Gabriela:  I decided to publish my own story, because I have been through some bizarre situations.  Every so often someone would say to me “you should write a book”.  I’m happy to say that even though the obstacles that I’ve been through were not positive, the book shows that I still had faith and knew things could only get better.

RARA: What titles have you published to date?

Gabriela:  My first book is entitled “I’m Still Standing”.  Soon, I will have self-published “Deep in Thought”.

RARA: How are you currently marketing your book and what has given you the best results?
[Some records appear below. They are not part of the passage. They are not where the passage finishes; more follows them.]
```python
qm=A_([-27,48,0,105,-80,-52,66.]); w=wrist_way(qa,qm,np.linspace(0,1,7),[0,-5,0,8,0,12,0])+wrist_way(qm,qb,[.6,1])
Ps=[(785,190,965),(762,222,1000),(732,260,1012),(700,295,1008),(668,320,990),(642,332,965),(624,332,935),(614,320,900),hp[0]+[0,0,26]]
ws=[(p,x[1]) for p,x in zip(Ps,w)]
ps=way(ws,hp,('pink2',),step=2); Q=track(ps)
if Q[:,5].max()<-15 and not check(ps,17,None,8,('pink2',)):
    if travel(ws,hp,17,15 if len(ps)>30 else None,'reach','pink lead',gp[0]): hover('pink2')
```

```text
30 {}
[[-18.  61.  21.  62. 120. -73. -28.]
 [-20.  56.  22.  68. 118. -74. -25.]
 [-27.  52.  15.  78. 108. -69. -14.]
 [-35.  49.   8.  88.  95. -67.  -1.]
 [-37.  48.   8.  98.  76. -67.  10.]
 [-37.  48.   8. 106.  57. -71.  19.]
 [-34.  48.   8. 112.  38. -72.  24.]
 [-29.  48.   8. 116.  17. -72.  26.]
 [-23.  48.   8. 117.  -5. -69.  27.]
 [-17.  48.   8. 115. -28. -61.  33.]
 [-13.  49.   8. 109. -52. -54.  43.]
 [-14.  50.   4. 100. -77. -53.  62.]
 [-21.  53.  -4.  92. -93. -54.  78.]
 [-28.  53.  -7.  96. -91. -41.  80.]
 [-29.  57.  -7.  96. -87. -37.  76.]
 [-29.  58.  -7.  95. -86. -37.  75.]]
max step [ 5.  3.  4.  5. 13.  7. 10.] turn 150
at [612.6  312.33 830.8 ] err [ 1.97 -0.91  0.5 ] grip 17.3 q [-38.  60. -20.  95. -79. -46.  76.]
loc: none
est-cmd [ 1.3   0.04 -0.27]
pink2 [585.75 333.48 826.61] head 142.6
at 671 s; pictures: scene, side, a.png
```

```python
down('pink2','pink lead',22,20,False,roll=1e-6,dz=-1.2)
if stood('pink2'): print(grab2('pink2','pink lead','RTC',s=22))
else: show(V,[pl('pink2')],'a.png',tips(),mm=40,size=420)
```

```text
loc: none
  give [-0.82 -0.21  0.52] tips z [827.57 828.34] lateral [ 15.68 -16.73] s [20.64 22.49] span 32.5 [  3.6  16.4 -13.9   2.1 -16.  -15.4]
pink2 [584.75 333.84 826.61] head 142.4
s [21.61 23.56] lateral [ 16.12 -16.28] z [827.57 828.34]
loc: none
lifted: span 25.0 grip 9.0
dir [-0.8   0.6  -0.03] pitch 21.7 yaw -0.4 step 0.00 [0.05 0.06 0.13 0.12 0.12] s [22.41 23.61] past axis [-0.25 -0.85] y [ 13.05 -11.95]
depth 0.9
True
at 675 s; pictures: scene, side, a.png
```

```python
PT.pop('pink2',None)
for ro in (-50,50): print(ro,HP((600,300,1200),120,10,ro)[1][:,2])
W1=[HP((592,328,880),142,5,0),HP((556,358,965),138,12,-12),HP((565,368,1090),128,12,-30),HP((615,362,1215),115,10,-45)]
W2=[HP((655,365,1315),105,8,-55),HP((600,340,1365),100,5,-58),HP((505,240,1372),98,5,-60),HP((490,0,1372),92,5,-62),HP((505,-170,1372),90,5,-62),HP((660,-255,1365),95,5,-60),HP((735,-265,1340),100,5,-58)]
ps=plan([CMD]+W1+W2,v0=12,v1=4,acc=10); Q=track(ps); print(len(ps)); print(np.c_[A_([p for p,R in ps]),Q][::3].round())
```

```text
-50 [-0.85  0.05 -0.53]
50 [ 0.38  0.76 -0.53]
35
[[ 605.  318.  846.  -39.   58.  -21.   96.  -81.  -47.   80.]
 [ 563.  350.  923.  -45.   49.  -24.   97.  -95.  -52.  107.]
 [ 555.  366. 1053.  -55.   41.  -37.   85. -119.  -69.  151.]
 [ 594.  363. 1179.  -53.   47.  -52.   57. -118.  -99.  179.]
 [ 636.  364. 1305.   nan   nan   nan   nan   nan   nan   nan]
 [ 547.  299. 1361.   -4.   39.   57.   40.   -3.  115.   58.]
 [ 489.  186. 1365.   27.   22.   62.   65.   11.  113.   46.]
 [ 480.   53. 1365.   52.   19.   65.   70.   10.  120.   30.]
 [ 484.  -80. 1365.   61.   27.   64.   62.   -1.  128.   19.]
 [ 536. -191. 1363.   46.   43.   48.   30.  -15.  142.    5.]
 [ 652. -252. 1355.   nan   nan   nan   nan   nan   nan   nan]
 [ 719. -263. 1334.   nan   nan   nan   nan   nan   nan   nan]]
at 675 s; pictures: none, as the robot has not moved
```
Gabriela:  I’ve ordered some extra books and left them at some restaurants and doctors’ offices just to get my name around.  I decided to get the first book published; the publisher is supposed to set up book signings, etc.  I’m supposed to do the rest.  However, the books sold in bookstores don’t leave much of a profit margin.  I changed my business cards to show that besides an author, I’m a motivational speaker.  I’ve contacted three places to hear my speech “Recovery from Depression”; to no avail.  They did not respond.  So far, the best seller is using friends you have on Facebook to get the word out.

RARA: Are there any books or websites that you have found the most useful?

Gabriela: Truly, I’ve followed Jill Mettendorf on her journey through publishing a book.  That was positively the most useful information I had gleaned.  It was actually like Jill did the work, and I tried to follow her footsteps.

RARA: What has been your greatest challenge in self publishing?

Gabriela:  I thought it would be a difficult sell to self-publish; and it was.  Now that I know mirabooksmart.com can actually sell my book online, all I have to do is give out the link…it couldn’t be easier now.   

RARA: What is the best advice or tip you can give a new and aspiring author?

Gabriela:   I would tell an aspiring author to constantly read your own work over and over again.  But not day after day.  Sometimes you need a break from reading the same thing over and over.  I’ve changed my words, sentences, paragraphs, pages, etc. many, many times.  Have someone else look at it when you’re almost done.  That person should be able to tell you if the story flows properly, or give you some ideas on what might need be changed.

AUTHOR BIO

Gabriela was born in New Jersey where she and her husband, George, raised three children.  Gabriela is a secretary for a community college in the health, physical education and dance department as well as the athletics department.  She, along with her family, continues to encourage others, explaining through their own experiences that when one is down, the only way to go is up.